Et sans attendre la réponse du «patron», elle me poussa au travers de la
porte, qu'elle referma sur moi.
J'étais seul avec le patron: un vigoureux gaillard d'une quarantaine
d'années, qui faisait assez bien la paire avec sa robuste normande.
Il portait une magnifique robe de chambre écossaise, dont les couleurs
éclataient comme des cris d'incendie, par-dessus un pantalon de drap
noir, abondamment crotté. Ses larges et forts souliers, non moins
maculés de boue, étaient commodément posés auprès de lui sur une
chaise, et il avait fourré ses gros pieds dans des pantoufles de drap
écarlate, brodé d'or.
Une calotte turque, ornée d'une touffe gigantesque, reposait avec
coquetterie sur ses cheveux très pommadés, mais mal peignés.

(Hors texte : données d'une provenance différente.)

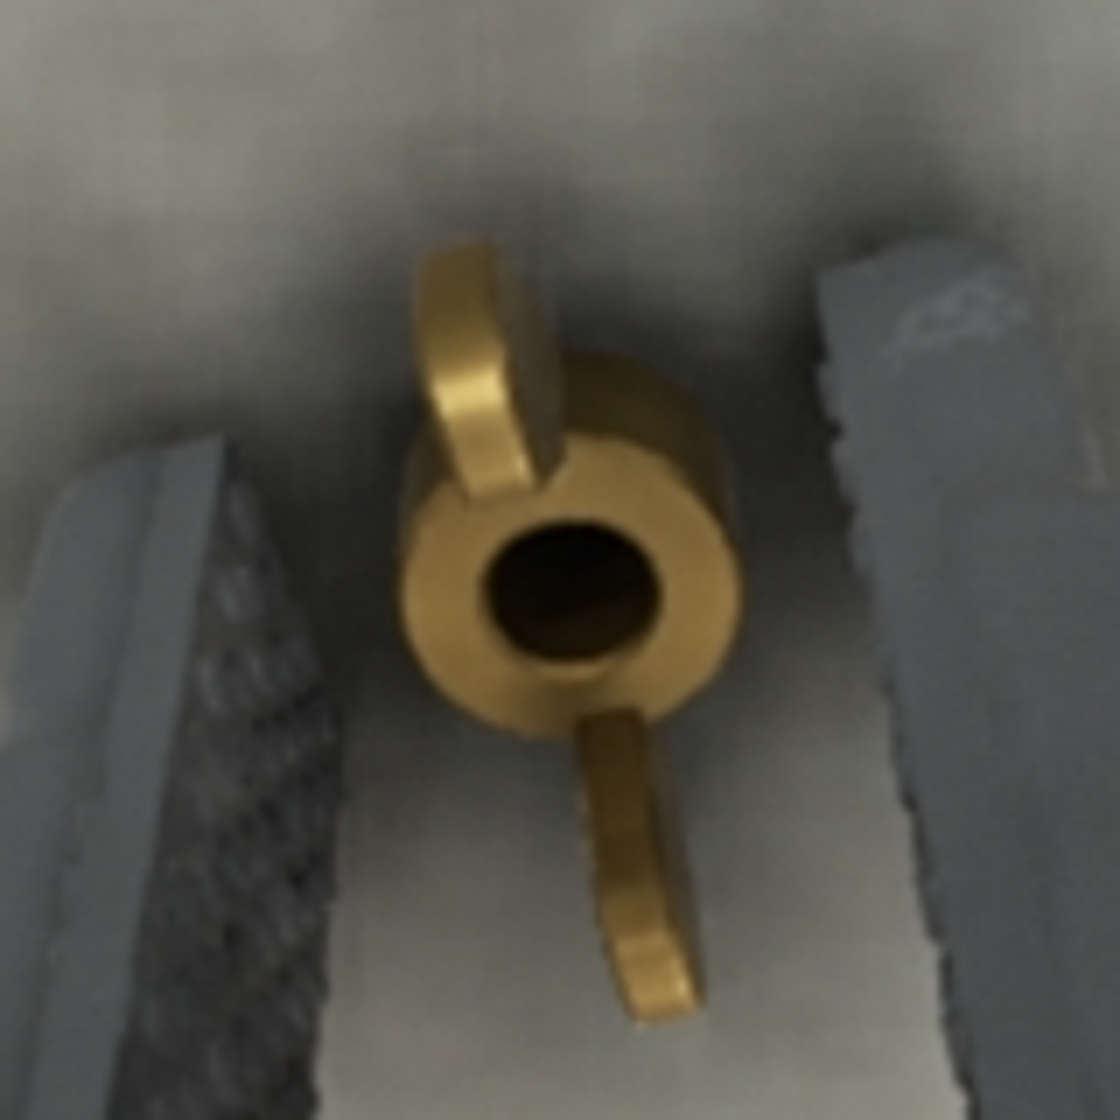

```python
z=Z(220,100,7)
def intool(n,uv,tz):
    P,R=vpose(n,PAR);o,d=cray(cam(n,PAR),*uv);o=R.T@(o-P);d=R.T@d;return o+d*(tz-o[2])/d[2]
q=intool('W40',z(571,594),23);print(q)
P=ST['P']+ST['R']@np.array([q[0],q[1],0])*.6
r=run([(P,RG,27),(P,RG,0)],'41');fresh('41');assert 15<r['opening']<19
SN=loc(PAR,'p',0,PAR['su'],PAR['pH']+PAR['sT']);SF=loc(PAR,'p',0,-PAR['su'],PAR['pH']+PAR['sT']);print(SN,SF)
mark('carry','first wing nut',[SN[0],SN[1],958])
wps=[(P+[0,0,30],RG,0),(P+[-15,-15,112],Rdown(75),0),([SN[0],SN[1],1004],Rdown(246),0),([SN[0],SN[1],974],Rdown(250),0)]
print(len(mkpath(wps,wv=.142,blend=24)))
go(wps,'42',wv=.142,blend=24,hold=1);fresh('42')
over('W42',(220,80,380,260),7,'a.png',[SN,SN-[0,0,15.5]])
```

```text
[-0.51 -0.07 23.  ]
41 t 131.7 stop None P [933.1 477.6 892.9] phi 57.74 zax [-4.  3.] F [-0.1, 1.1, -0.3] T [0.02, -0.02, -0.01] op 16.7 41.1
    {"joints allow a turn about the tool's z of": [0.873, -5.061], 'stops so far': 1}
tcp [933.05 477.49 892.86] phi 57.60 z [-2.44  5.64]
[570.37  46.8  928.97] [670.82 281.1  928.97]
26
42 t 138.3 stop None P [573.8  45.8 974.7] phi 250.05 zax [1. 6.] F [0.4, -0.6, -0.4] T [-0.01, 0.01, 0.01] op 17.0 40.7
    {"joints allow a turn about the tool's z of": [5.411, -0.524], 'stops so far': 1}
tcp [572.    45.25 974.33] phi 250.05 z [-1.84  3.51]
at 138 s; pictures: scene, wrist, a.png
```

Je ne puis prétendre que le premier aspect avec de M. Louaisot de

Méricourt fût tout à fait à son avantage. Je lui trouvai l'air par moitié
d'un souteneur de libres penseuses, par moitié d'un notaire de campagne
effronté, rusé, âpre à la mauvaise besogne et bravement filou.
Sa face volumineuse, presque aussi fraîche que celle de la cauchoise,
son nez court, charnu, mais recourbé comme un bec de perroquet entre
ses deux grosses joues, sa petite bouche sans lèvres qui restait
volontiers toute ronde ouverte, comme pour remplir convenablement
l'énorme espace que la brièveté du nez laissait au développement du
menton, tout cela aurait poussé au comique ultra-bourgeois et même un
peu à la caricature, sans le regard de deux yeux bien fendus, deux très
beaux yeux, en vérité, qui vous faisaient subir un examen hardi,
tranchant et plein d'autorité, quoi qu'ils fonctionnassent derrière une
paire de lunettes.
Sans ses yeux, M. Louaisot de Méricourt aurait été un pur grotesque.
Avec ses yeux, ce pouvait être un charlatan très déterminé et même un
dangereux coquin.
Assis dans son fauteuil de cuir aux formes ramassées, il paraissait
plutôt petit, mais quand il se leva pour me recevoir, je vis qu'il était de
bonne taille ordinaire, grâce à ses jambes qu'il avait démesurément
longues.
--Vous permettez, n'est-ce pas? me dit-il, continuant de manger un
morceau de veau rôti, sous le pouce, tout en feuilletant avec la pointe
de son couteau un dossier assez compact qui était devant lui sur la table,
chargée de paperasses en désordre. Si vos journées, à vous, ont plus de
vingt-quatre heures, mes sincères compliments; moi, je n'ai pas même
le temps de brouter en repos: je mange l'avoine dans mon sac comme
les chevaux de citadine.... De la part de qui, s'il vous plaît?
Il me montra du doigt une chaise, et comme je ne comprenais pas sa
question, il l'expliqua, disant:
--Je me fais l'honneur de vous demander quel est celui de mes
honorables amis ou clients qui vous envoie vers moi. Je prononçai le

nom de la personne qui m'avait indiqué sa maison.
Il prit aussitôt un petit carnet dont la tranche formait un escalier
alphabétique, et l'ouvrit à la lettre voulue.
Pendant qu'il consultait ce livre d'or de sa clientèle, mon regard
parcourut son bureau, qui était une chambre assez grande, mais basse
d'étage, et dont les murailles, du plancher au plafond, se tapissaient de
cartons.
Le mobilier, très simple, avait dû être acheté rue Beaubourg, sauf deux
consoles, ébène et écaille, toutes fleuries de pierres précieuses qui
semblaient fort étonnées de se trouver en pareille compagnie.
De même, parmi les estampes communes que les cartons reléguaient
aux deux côtés de la cheminée, je vis, non sans surprise, deux Théodore
Rousseau de la meilleure manière, et un véritable bijou signé Isabey.